Царь головы | страница 68



И снова пауза.

Молчание в присутствии хранителя наливалось свинцом и обретало тяжесть, производя впечатление ещё более мучительное, чем разговор. Когда он молчал, он словно делался всемогущим: не приходилось сомневаться – закажи ему утконоса, он добудет и его. Да что утконоса – добудет из небытия вымершего трёхцветного ару и съеденного аборигенами Фиджей Xixuthrus heyrov-skyi.

– Так что? – Если Цукатов считал дело важным, он умел быть терпеливым.

– Гхм-м… Конечно, денег маловато… – Брови Демьяна Ильича шевелились, словно волосатые гусеницы. – Да… Однако поспрошаем – глядишь, и сыщется… – Ноздри его встрепенулись, будто он уже пытался взять чутьем дух притаившейся где-то неподалёку добычи.

– И как скоро станет известно?

Брови подползли друг к другу, встретились и замерли.

– Да… Точно дня через два-три скажу.

Когда за хранителем закрылась дверь, профессор Челноков вздохнул так, будто вынырнул из мрачной глубины, в которой – ещё бы миг – и задохнулся. Он тяжело переносил вынужденное молчание: Челнокову казалось – когда он молчит, он не существует. А если всё-таки существует, то мельчает, как быстро обесценивающиеся деньги.

– Клещами, чёрт дери, приходится слова вытягивать, – чертыхнулся Цукатов.

– Тяжёлый человек, – согласился Челноков, отхлёбывая из чашки уже изрядно остывший кофе. – Пгямо отогопь бегёт. Если вегить Ломбгозо, э-э… сегийный убийца, не меньше. Студенты наши – не его гук дело?

В позапрошлом году на факультете пропала студентка, а через полгода – студент. Последний, правда, был с физфака, несколько аудиторий которого располагались на одном с биологами этаже, в правом крыле, за генетической кухней. В своё время об этих исчезновениях много говорили, из уст в уста передавались зловещие слухи о маньяке-людоеде, о похищениях и продажах юниц и юношей в сексуальное рабство, о хирургах-потрошителях – торговцах человеческим ливером… В деканате крутились оперативники, опрашивали студентов и преподавателей, но постепенно всё затихло.
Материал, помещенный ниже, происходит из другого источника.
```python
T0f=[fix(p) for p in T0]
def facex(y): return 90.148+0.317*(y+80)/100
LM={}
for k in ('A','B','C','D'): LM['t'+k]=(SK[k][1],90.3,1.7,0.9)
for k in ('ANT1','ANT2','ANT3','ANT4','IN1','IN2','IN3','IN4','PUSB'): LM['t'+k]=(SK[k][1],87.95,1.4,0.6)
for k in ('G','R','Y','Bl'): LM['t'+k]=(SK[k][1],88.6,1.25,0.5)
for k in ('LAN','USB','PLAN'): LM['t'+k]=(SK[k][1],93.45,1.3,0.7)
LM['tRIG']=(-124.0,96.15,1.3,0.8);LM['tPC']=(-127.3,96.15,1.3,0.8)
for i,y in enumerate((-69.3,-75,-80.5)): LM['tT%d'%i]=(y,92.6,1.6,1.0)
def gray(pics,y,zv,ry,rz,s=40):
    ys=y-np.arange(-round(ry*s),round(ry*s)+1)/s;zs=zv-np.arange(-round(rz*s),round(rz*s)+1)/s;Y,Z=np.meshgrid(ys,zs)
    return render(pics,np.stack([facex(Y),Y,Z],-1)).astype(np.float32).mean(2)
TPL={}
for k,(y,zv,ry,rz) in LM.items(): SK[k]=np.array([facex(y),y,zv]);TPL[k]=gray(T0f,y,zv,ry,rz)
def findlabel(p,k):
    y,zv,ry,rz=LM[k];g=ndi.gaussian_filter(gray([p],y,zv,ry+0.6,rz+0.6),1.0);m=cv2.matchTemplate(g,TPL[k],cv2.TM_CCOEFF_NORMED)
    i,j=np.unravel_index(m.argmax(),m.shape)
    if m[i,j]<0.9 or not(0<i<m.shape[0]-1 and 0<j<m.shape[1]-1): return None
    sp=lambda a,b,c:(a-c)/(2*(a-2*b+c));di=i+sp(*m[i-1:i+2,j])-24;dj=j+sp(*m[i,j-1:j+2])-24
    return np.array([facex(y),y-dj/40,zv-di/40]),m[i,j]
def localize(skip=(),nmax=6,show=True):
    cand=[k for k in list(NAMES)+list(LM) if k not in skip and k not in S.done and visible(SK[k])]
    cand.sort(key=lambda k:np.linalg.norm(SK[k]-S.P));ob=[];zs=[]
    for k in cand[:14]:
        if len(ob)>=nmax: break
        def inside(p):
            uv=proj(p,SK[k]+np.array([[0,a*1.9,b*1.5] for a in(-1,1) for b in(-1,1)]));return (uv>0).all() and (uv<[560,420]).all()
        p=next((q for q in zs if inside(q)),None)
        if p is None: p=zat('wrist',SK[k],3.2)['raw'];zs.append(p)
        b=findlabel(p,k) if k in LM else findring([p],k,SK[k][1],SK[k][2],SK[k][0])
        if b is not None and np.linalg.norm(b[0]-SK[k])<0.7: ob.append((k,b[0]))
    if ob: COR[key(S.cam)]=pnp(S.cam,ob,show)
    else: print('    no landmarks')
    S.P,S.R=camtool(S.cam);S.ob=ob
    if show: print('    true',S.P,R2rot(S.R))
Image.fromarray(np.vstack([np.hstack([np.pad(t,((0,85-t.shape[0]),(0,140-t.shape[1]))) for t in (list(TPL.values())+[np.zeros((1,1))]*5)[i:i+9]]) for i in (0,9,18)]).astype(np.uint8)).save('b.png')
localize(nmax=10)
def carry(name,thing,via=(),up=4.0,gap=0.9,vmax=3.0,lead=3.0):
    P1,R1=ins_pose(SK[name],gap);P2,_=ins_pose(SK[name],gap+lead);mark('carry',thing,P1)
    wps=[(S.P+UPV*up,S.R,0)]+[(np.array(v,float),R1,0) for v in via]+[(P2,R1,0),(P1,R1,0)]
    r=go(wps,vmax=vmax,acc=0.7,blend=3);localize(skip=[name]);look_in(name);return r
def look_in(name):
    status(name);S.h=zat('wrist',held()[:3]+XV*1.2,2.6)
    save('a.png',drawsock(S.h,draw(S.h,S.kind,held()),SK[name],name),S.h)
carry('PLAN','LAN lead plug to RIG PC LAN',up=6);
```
Пропавших так и не нашли. Да, собственно, и не выяснили толком, где они пропали – в университете или во тьме внешней.

– Тяжёлый характер – не преступление. – Когда Цукатов видел в человеке пользу, он становился снисходительным. – Детей нам с ним не крестить.– Ещё чего! – возмутился Челноков. – Детей кгестить! Да к нему спиной повегнуться стгашно – в темя тюкнет!

О главном не говорят. Главное чувствуют – это чувство обжигает сердце, и сердце ворочается, словно жук-бронзовка в кулаке. Демьян Ильич отменно разбирался в материале и ошибался редко. Этот парень явно годился в дело. Конечно, придётся поработать, нажать, придавить, раз-другой хорошенько встряхнуть, чтобы растолкать природу, расшевелить под эластичной скорлупой дремлющее естество, заставить проклюнуться, выползти… но все задатки налицо. Про себя хранитель с самобытным юмором называл процесс так: разбудить зверя. И будил. Владел таинственным мастерством.